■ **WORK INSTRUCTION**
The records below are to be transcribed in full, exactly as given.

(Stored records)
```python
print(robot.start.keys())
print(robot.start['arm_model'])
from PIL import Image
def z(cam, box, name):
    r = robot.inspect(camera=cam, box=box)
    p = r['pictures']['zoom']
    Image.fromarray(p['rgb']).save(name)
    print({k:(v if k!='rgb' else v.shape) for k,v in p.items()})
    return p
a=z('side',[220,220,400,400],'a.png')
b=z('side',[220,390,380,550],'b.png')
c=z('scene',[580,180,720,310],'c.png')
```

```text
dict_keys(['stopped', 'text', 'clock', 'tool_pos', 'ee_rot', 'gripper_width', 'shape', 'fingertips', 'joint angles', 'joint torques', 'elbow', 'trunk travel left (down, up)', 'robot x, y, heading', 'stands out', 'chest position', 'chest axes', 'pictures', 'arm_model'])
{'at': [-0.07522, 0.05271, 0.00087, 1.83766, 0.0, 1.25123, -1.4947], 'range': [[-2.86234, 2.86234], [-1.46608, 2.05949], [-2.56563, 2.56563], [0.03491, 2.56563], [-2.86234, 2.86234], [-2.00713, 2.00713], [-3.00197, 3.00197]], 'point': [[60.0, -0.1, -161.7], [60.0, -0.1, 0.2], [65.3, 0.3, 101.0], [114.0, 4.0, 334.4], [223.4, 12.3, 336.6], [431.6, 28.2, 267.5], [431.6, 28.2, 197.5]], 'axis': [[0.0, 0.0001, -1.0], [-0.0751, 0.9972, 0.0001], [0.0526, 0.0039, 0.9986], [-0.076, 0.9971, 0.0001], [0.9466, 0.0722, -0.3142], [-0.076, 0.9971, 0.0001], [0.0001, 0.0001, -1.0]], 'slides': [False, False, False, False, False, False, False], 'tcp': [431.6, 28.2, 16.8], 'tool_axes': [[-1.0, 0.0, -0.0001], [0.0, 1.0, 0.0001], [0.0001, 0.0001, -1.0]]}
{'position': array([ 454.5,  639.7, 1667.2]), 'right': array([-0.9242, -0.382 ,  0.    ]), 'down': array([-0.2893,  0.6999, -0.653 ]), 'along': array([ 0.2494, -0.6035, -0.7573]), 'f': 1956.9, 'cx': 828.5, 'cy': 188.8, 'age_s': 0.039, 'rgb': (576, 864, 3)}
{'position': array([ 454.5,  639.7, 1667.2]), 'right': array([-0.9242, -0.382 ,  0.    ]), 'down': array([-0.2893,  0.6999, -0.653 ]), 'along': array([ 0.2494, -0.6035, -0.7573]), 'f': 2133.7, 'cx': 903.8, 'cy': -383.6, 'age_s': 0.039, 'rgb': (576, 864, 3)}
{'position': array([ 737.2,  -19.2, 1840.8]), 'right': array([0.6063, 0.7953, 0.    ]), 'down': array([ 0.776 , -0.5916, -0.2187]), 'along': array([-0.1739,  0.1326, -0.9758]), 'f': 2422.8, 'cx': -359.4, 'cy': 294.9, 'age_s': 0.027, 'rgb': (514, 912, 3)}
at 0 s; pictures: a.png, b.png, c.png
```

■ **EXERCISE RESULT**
```python
print(robot.start.keys())
print(robot.start['arm_model'])
from PIL import Image
def z(cam, box, name):
    r = robot.inspect(camera=cam, box=box)
    p = r['pictures']['zoom']
    Image.fromarray(p['rgb']).save(name)
    print({k:(v if k!='rgb' else v.shape) for k,v in p.items()})
    return p
a=z('side',[220,220,400,400],'a.png')
b=z('side',[220,390,380,550],'b.png')
c=z('scene',[580,180,720,310],'c.png')
```

```text
dict_keys(['stopped', 'text', 'clock', 'tool_pos', 'ee_rot', 'gripper_width', 'shape', 'fingertips', 'joint angles', 'joint torques', 'elbow', 'trunk travel left (down, up)', 'robot x, y, heading', 'stands out', 'chest position', 'chest axes', 'pictures', 'arm_model'])
{'at': [-0.07522, 0.05271, 0.00087, 1.83766, 0.0, 1.25123, -1.4947], 'range': [[-2.86234, 2.86234], [-1.46608, 2.05949], [-2.56563, 2.56563], [0.03491, 2.56563], [-2.86234, 2.86234], [-2.00713, 2.00713], [-3.00197, 3.00197]], 'point': [[60.0, -0.1, -161.7], [60.0, -0.1, 0.2], [65.3, 0.3, 101.0], [114.0, 4.0, 334.4], [223.4, 12.3, 336.6], [431.6, 28.2, 267.5], [431.6, 28.2, 197.5]], 'axis': [[0.0, 0.0001, -1.0], [-0.0751, 0.9972, 0.0001], [0.0526, 0.0039, 0.9986], [-0.076, 0.9971, 0.0001], [0.9466, 0.0722, -0.3142], [-0.076, 0.9971, 0.0001], [0.0001, 0.0001, -1.0]], 'slides': [False, False, False, False, False, False, False], 'tcp': [431.6, 28.2, 16.8], 'tool_axes': [[-1.0, 0.0, -0.0001], [0.0, 1.0, 0.0001], [0.0001, 0.0001, -1.0]]}
{'position': array([ 454.5,  639.7, 1667.2]), 'right': array([-0.9242, -0.382 ,  0.    ]), 'down': array([-0.2893,  0.6999, -0.653 ]), 'along': array([ 0.2494, -0.6035, -0.7573]), 'f': 1956.9, 'cx': 828.5, 'cy': 188.8, 'age_s': 0.039, 'rgb': (576, 864, 3)}
{'position': array([ 454.5,  639.7, 1667.2]), 'right': array([-0.9242, -0.382 ,  0.    ]), 'down': array([-0.2893,  0.6999, -0.653 ]), 'along': array([ 0.2494, -0.6035, -0.7573]), 'f': 2133.7, 'cx': 903.8, 'cy': -383.6, 'age_s': 0.039, 'rgb': (576, 864, 3)}
{'position': array([ 737.2,  -19.2, 1840.8]), 'right': array([0.6063, 0.7953, 0.    ]), 'down': array([ 0.776 , -0.5916, -0.2187]), 'along': array([-0.1739,  0.1326, -0.9758]), 'f': 2422.8, 'cx': -359.4, 'cy': 294.9, 'age_s': 0.027, 'rgb': (514, 912, 3)}
at 0 s; pictures: a.png, b.png, c.png
```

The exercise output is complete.